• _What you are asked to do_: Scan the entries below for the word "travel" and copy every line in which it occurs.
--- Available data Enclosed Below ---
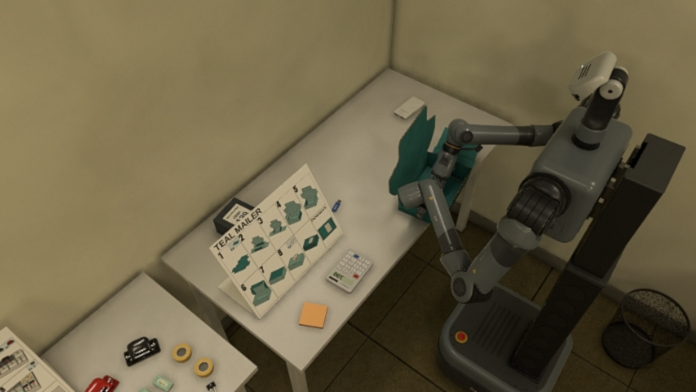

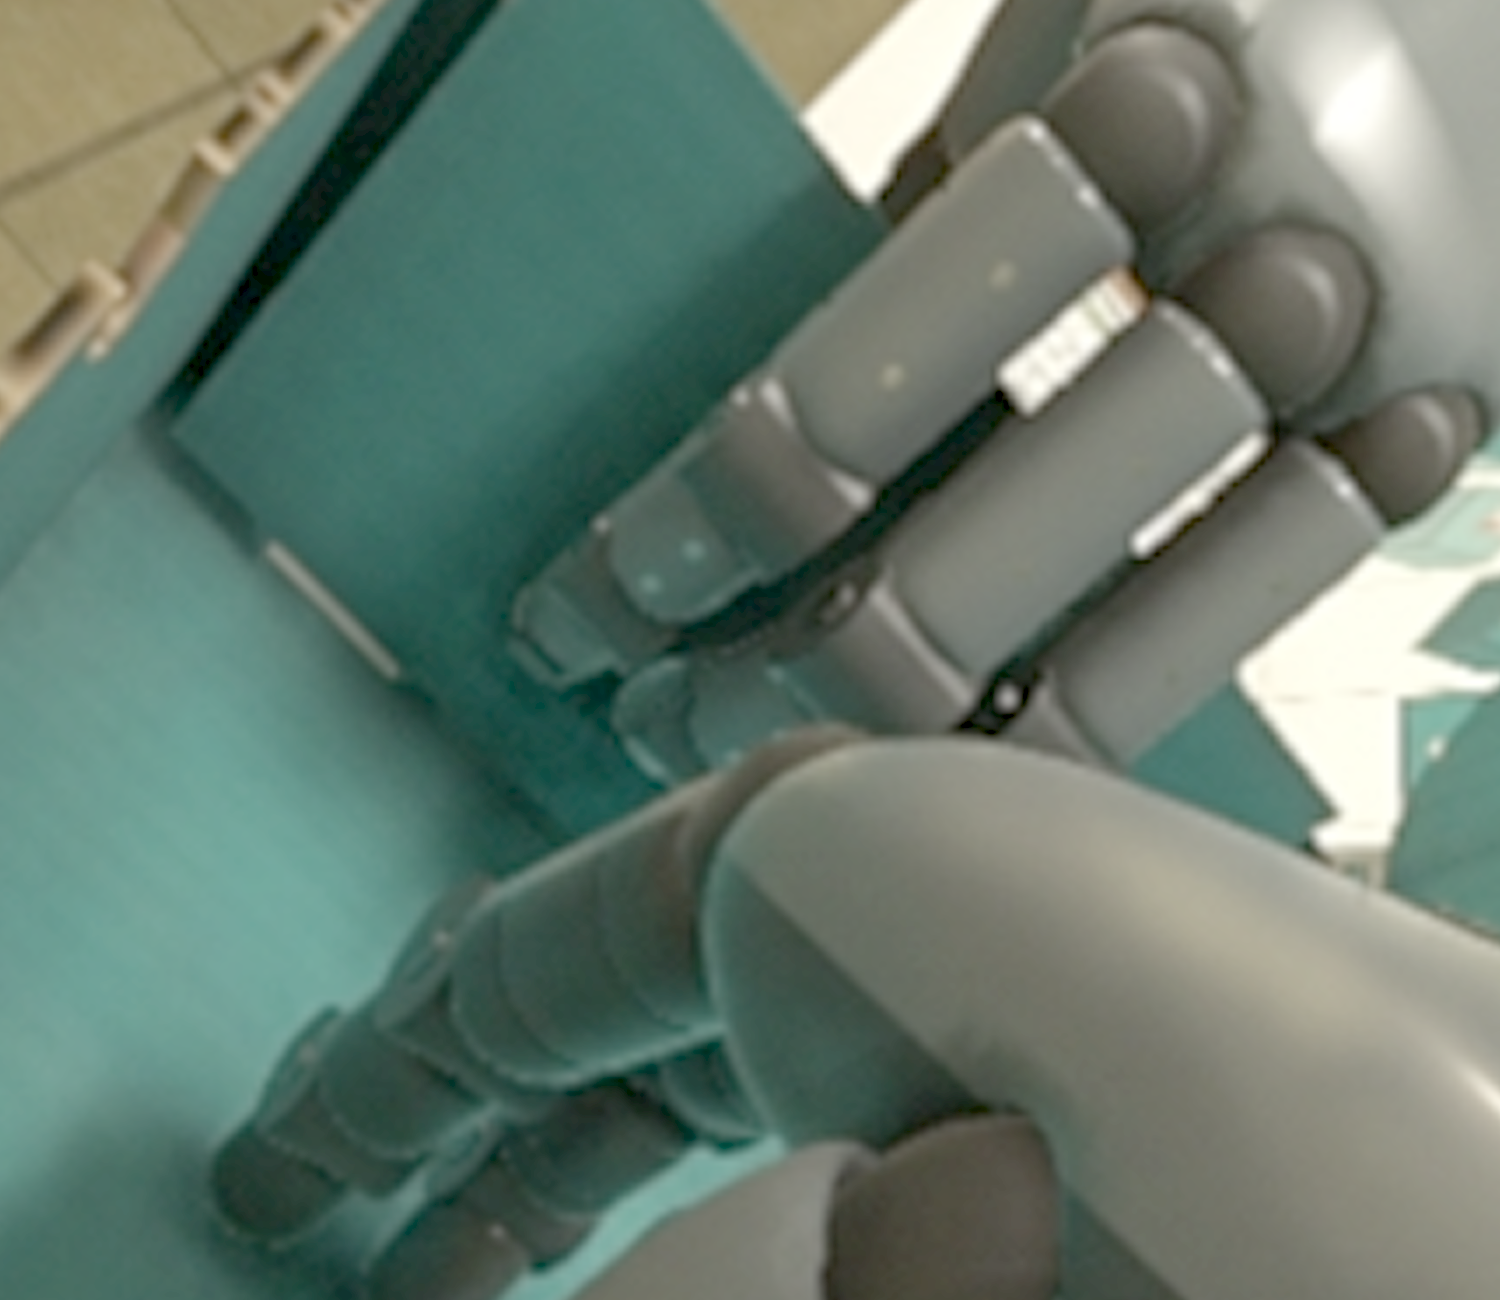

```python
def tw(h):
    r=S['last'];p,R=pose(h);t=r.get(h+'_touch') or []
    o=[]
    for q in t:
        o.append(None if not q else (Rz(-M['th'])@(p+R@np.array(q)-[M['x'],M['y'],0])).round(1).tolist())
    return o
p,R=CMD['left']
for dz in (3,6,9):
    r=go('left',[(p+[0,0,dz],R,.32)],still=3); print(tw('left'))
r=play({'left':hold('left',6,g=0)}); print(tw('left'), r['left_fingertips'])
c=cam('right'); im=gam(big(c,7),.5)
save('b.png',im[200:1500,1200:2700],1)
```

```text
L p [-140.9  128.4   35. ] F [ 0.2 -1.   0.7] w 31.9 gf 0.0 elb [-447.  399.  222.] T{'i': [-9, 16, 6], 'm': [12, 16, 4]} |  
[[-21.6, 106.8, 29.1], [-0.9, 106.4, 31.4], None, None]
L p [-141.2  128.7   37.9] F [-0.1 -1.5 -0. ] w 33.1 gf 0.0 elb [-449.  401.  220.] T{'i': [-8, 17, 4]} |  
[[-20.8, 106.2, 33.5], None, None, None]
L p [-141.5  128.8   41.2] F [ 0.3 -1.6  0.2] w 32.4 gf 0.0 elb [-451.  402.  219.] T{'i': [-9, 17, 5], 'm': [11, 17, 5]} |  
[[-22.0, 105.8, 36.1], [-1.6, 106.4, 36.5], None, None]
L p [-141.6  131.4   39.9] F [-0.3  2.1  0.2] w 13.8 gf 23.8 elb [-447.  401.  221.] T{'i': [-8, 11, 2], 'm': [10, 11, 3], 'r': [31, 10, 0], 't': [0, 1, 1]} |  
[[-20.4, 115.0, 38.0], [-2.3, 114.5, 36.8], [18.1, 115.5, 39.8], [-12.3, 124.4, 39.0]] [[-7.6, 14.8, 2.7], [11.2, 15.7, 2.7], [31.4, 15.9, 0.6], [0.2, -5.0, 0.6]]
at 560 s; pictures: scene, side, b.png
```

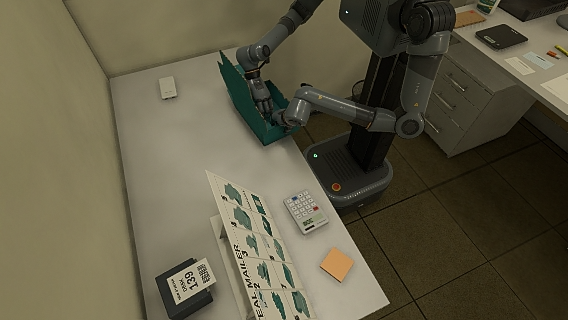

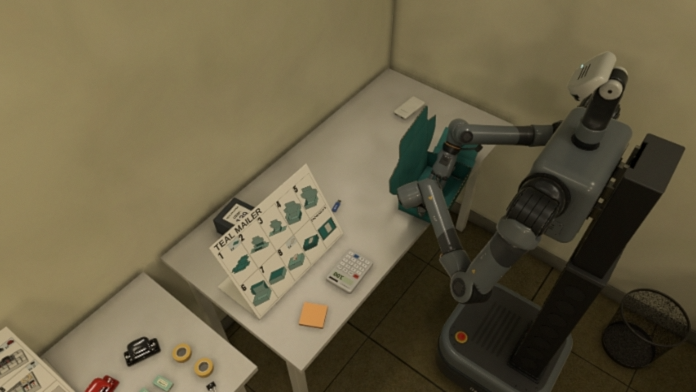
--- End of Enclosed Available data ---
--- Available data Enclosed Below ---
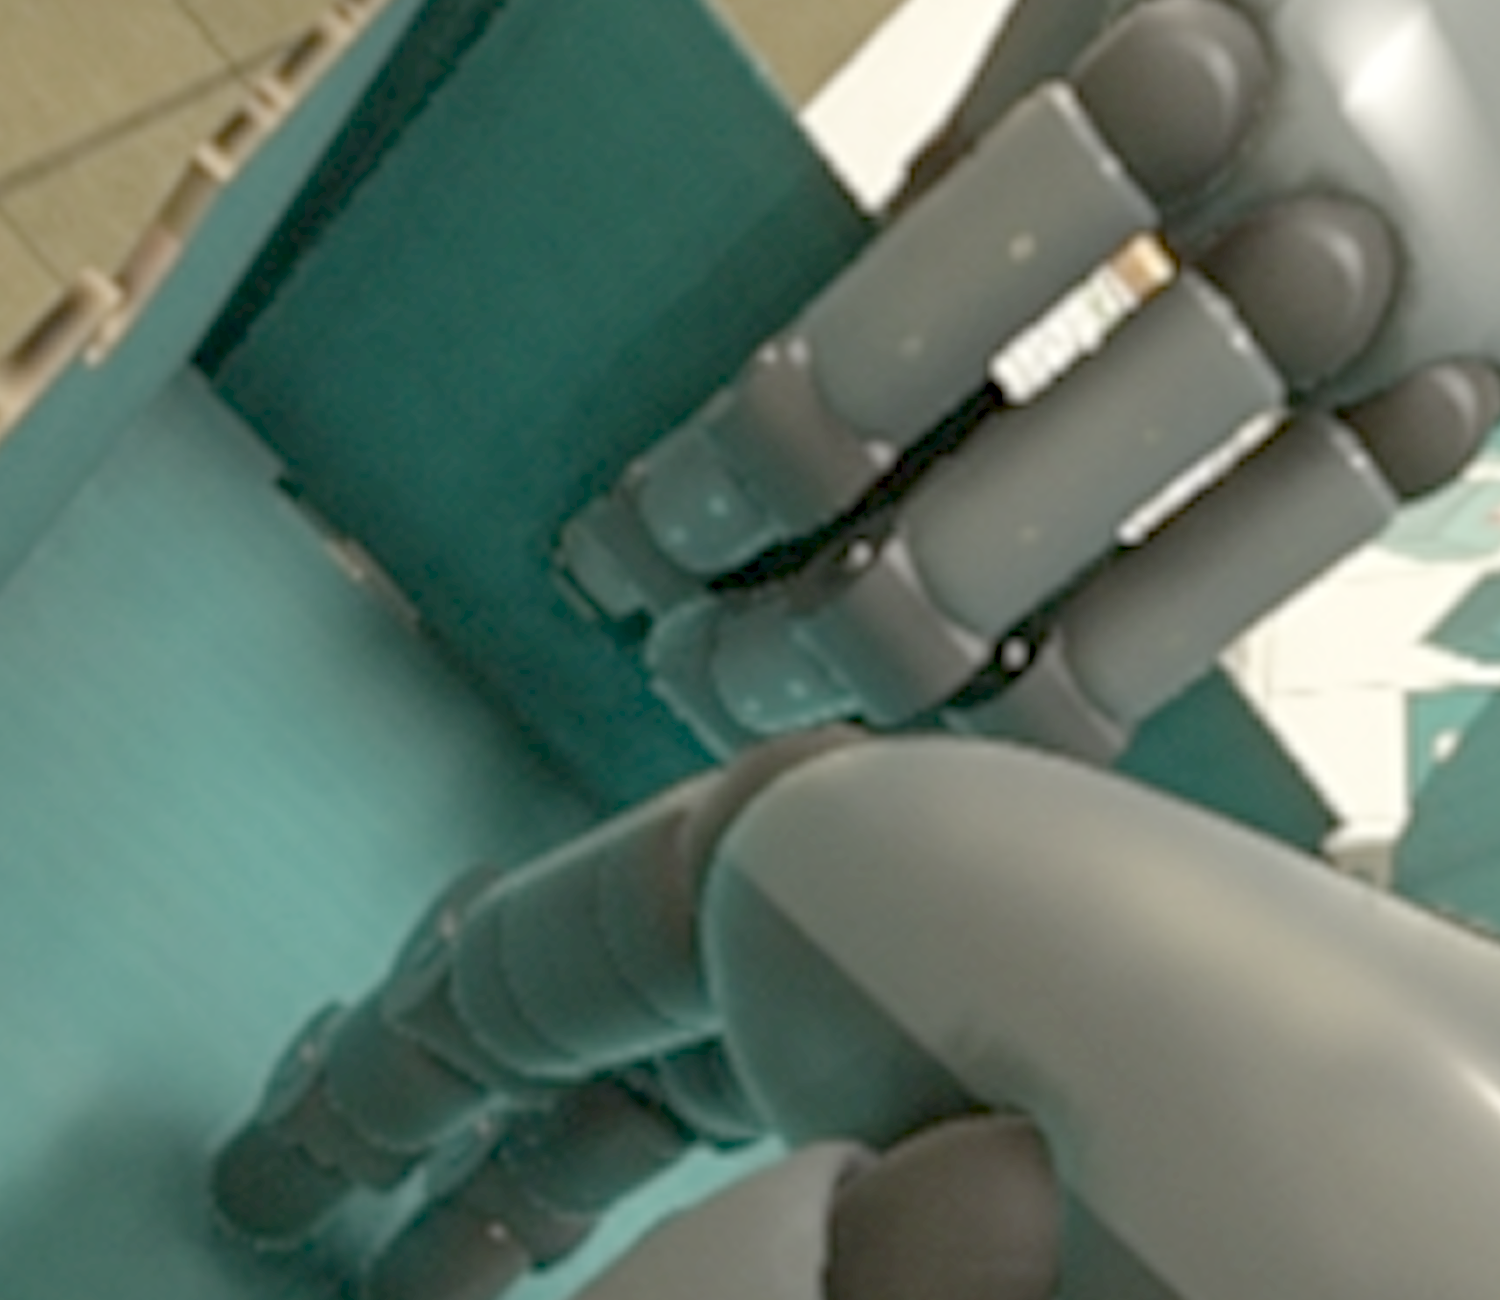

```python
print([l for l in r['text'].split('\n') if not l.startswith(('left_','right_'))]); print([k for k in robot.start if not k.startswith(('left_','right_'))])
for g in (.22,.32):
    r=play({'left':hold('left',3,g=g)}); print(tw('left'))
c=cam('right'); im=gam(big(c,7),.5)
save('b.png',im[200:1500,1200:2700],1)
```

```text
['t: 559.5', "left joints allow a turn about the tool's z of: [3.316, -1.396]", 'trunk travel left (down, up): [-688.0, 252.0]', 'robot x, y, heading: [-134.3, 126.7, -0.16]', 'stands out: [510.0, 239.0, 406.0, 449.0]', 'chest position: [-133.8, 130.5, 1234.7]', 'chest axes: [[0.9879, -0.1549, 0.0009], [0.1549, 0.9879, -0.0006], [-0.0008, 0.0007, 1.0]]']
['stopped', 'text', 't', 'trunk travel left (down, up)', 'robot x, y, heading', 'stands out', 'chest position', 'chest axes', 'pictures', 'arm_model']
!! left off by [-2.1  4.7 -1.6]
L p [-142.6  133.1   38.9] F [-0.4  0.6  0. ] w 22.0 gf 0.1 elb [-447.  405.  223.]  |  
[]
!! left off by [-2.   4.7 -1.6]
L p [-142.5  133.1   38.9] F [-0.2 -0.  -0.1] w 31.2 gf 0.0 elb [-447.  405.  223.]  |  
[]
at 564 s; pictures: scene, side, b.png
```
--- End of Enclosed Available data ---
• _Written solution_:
['t: 559.5', "left joints allow a turn about the tool's z of: [3.316, -1.396]", 'trunk travel left (down, up): [-688.0, 252.0]', 'robot x, y, heading: [-134.3, 126.7, -0.16]', 'stands out: [510.0, 239.0, 406.0, 449.0]', 'chest position: [-133.8, 130.5, 1234.7]', 'chest axes: [[0.9879, -0.1549, 0.0009], [0.1549, 0.9879, -0.0006], [-0.0008, 0.0007, 1.0]]']
['stopped', 'text', 't', 'trunk travel left (down, up)', 'robot x, y, heading', 'stands out', 'chest position', 'chest axes', 'pictures', 'arm_model']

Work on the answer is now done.